Définir la notion de critères de jugement

Un critère de jugement, ou ses synonymes comme facteur d’intérêt et critère de jugement (en anglais outcome), correspond à un indicateur mesurable dont le chercheur fait l’hypothèse qu’il va être modifié par l’innovation thérapeutique ou l’action de prévention santé dans le cadre d’un essai randomisé contrôlé. Il peut s’agir d’indicateurs de santé (cliniques, biologiques, psychologiques, socio-professionnels et/ou de survie), de qualité de vie (générique et/ou spécifique), de sécurité (incidents bénins et/ou graves) ou d’utilité (coûts/efficacité, coûts/utilité). La qualité d’un critère de jugement et de l’outil pour le mesurer est déterminante pour repérer un changement. Une intervention efficace pourrait à tort ne pas être démontrée par le choix d’un mauvais critère de jugement (par exemple un facteur peu variable dans le temps) ou d’un outil pas assez sensible. Ce choix doit être étayé par une recherche biographique approfondie.

Un choix parfois difficile

La conception d’un essai randomisé contrôlé pose systématiquement la question du choix du critère de jugement principal. Ce choix conditionne le calcul a priori du nombre de participants qu’il faudra dans chaque groupe pour vérifier l’efficacité d’une thérapie ou d’une action de prévention santé. Le nombre de sujets doit être adapté à la taille de l’effet attendu pour garantir une puissance suffisante. Plus l’effet recherché est petit, plus le nombre de sujets nécessaires devra être important. Ce calcul se fonde sur un effet supposé et un niveau de puissance statistique. Dans un contexte donné (taille de l’effet recherché et fréquence de base de l’événement), la puissance ne dépend plus que du nombre de sujets (Cucherat, 2013). Le calcul nécessite de connaître ou de faire des hypothèses sur les paramètres conditionnant la puissance : risque de base, taille de l’effet à mettre en évidence, risque alpha (en général 5%) et puissance souhaitée (en général 90%). Le critère de jugement principal peut être très divers, allant d’un marqueur biologique à la qualité de vie, en passant par le comportement (activité physique hebdomadaire, observance thérapeutique) et un indicateur médico-économique (recours aux soins, consommation de produits de santé, hospitalisations en urgence, nombre de jours d’arrêt de travail…).


Le message pour les utilisateurs

Les essais randomisés contrôlés ne mesurent pas encore systématiquement la persistance des symptômes et la qualité de vie. Pourtant, dans le cas de maladie chronique où la guérison n’est pas possible, ces critères de jugement sont centraux du point de vue du patient. Le Blog en Santé en santé abordera régulièrement cette question.

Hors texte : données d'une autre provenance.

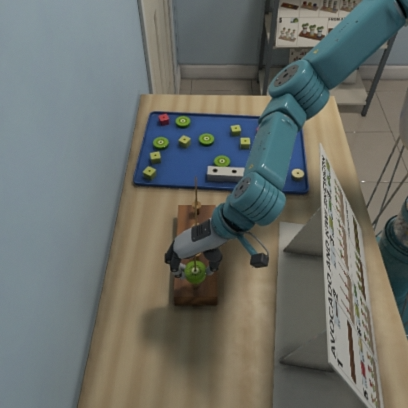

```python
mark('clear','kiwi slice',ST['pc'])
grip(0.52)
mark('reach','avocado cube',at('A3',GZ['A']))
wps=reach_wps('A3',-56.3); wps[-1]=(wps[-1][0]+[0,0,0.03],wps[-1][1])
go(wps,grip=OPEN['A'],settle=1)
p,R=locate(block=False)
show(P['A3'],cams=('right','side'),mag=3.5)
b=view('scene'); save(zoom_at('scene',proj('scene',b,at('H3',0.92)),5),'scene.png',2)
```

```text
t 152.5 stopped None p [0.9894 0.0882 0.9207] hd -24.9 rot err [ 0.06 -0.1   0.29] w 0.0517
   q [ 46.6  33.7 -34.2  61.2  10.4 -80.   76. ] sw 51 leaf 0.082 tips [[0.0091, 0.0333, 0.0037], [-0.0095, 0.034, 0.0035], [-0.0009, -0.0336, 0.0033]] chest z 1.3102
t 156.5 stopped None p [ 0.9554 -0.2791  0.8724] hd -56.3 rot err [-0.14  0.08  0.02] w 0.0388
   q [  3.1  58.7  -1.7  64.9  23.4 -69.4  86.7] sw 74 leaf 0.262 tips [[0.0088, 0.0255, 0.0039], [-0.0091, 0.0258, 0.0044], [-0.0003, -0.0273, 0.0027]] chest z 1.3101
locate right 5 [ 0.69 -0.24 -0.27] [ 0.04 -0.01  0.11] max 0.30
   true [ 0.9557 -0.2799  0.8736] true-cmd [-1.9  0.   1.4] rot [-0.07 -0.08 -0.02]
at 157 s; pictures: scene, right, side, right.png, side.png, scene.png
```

Le message pour les professionnels de santé

La lecture d’un essai randomisé contrôlé mérite la plus grande attention à propos du critère de jugement principal. Il est censé être modifié par l’innovation testée. Il arrive que des études mettent en évidence des effets statistiquement significatifs sur les critères de jugement secondaires et non sur le critère principal. L’interprétation des résultats est alors soumise à débat.

Le message pour les chercheurs

Des essais randomisés contrôlés sont publiés avec une population en deçà du nombre de sujets nécessaires initialement prévus. Leurs auteurs regrettent de ne pas pouvoir atteindre la puissance attendue. Ces manques rendent presque vains les efforts fournis par les organismes impliqués dans la recherche et le développement d’une innovation. Le choix du critère de jugement principal mérite d’être bien réfléchi.

Le message pour les décideurs

La logique qui prévaut dans le choix du critère de jugement principal pour un essai randomisé contrôlé est cruciale dans le calcul du nombre de sujets nécessaires à l’étude. Il peut faire débat, d’une vision purement médicale centrée sur le patient (donc importante pour les thérapeutes) à une vision sociétale (donc importante pour les financeurs du système de santé). Le thérapeute sera plus attentif à la survie, à la persistance des symptômes, à l’état de santé ou à la qualité de vie. Les proches seront plus attentifs à l’état émotionnel et aux comportements du patient. La sécurité sociale et les mutuelles porteront une plus grande attention à l’utilisation de soins. La sécurité sociale et les collectivités seront attentives de l’utilisation des aides sociales. Enfin, l’employeur sera plus vigilant sur le retour au travail.


Référence

Cucherat M (2013). Site web.


Pour citer cet article du Blog en Sante ©

Ninot G (2014). Définir la notion de critère de jugement. Blog en Sante, L8.